Electrochemical Impedance Characteristics of a Low-Temperature Single Cell for CO₂/H₂O Co-Reduction to Produce Syngas (CO+H₂)

Min Gwan, Ha,Donghoon, Shin,Jeawoo, Jung,Emilio, Audasso,Juhun, Song,Yong-Tae, Kim,Hee-Young, Park,Hyun S., Park,Youngseung, Na,Jong Hyun, Jang The Korean Electrochemical Society 2022 Journal of electrochemical science and technology Vol.13 No.4

In this study, the electrochemical impedance characteristics of CO₂/H₂O co-reduction to produce CO/H₂ syngas were investigated in a low-temperature single cell. The effect of the operating conditions on the single-cell performance was evaluated at different feed concentrations and cell voltages, and the corresponding electrochemical impedance spectroscopy (EIS) data were collected and analyzed. The Nyquist plots exhibited two semicircles with separated characteristic frequencies of approximately 1 kHz and tens of Hz. The high-frequency semicircles, which depend only on the catholyte concentration, could be correlated to the charge transfer processes in competitive CO₂ reduction and hydrogen evolution reactions at the cathodes. The EIS characteristics of the CO₂/H₂O co-reduction single cell could be explained by the equivalent circuit suggested in this study.

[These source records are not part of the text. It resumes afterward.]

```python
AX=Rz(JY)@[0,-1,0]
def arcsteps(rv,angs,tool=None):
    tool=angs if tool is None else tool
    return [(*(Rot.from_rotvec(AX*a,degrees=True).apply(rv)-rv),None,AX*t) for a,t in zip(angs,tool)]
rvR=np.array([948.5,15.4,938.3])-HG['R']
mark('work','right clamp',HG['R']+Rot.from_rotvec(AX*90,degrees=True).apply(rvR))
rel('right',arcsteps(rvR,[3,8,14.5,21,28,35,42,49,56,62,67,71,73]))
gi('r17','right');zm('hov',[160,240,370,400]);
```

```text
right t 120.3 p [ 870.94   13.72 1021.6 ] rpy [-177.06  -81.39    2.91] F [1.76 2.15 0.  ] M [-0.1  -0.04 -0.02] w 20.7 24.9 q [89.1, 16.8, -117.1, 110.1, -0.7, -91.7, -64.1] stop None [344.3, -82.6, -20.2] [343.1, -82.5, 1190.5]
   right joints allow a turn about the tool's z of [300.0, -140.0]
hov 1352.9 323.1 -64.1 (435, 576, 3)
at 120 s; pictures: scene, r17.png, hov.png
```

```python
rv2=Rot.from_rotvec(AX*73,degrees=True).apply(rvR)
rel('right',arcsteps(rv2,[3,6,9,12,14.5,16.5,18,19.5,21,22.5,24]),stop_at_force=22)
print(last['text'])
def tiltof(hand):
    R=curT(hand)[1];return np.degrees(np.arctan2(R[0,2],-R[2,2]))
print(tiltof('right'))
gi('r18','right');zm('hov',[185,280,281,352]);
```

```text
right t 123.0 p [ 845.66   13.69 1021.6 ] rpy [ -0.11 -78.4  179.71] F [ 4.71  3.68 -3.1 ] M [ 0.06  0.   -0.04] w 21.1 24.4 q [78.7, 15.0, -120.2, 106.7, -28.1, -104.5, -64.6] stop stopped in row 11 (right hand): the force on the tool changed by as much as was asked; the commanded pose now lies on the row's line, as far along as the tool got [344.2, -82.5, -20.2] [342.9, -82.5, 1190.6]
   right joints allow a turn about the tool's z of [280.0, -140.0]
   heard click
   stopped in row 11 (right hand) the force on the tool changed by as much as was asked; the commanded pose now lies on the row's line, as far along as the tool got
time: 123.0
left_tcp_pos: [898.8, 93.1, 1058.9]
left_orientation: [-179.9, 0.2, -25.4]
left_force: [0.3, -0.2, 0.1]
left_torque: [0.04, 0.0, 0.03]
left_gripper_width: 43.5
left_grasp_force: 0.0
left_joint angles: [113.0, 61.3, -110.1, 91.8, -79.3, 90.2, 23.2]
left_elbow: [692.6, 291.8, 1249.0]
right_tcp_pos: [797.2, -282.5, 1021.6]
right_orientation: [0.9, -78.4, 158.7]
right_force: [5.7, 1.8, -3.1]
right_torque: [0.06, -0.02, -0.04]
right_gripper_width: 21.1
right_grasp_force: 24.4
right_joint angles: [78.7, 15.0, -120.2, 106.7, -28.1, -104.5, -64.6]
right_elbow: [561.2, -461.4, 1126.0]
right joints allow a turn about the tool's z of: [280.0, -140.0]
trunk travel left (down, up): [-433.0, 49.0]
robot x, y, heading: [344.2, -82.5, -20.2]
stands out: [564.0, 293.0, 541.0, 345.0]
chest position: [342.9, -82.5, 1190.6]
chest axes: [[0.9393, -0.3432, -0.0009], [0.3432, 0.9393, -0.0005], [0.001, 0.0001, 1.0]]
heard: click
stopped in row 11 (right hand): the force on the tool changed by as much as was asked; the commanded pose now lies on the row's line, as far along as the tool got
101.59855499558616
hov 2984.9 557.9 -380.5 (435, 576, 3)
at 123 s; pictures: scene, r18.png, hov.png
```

In this circuit, the cathodic mass transfer and anodic charge transfer processes are collectively represented by a parallel combination of resistance and a constant phase element to show low-frequency semicircles. Through nonlinear fitting using the equivalent circuit, the parameters for each electrochemical element, such as polarization resistances for high- and low-frequency processes, could be quantified as functions of feed concentration and cell voltage.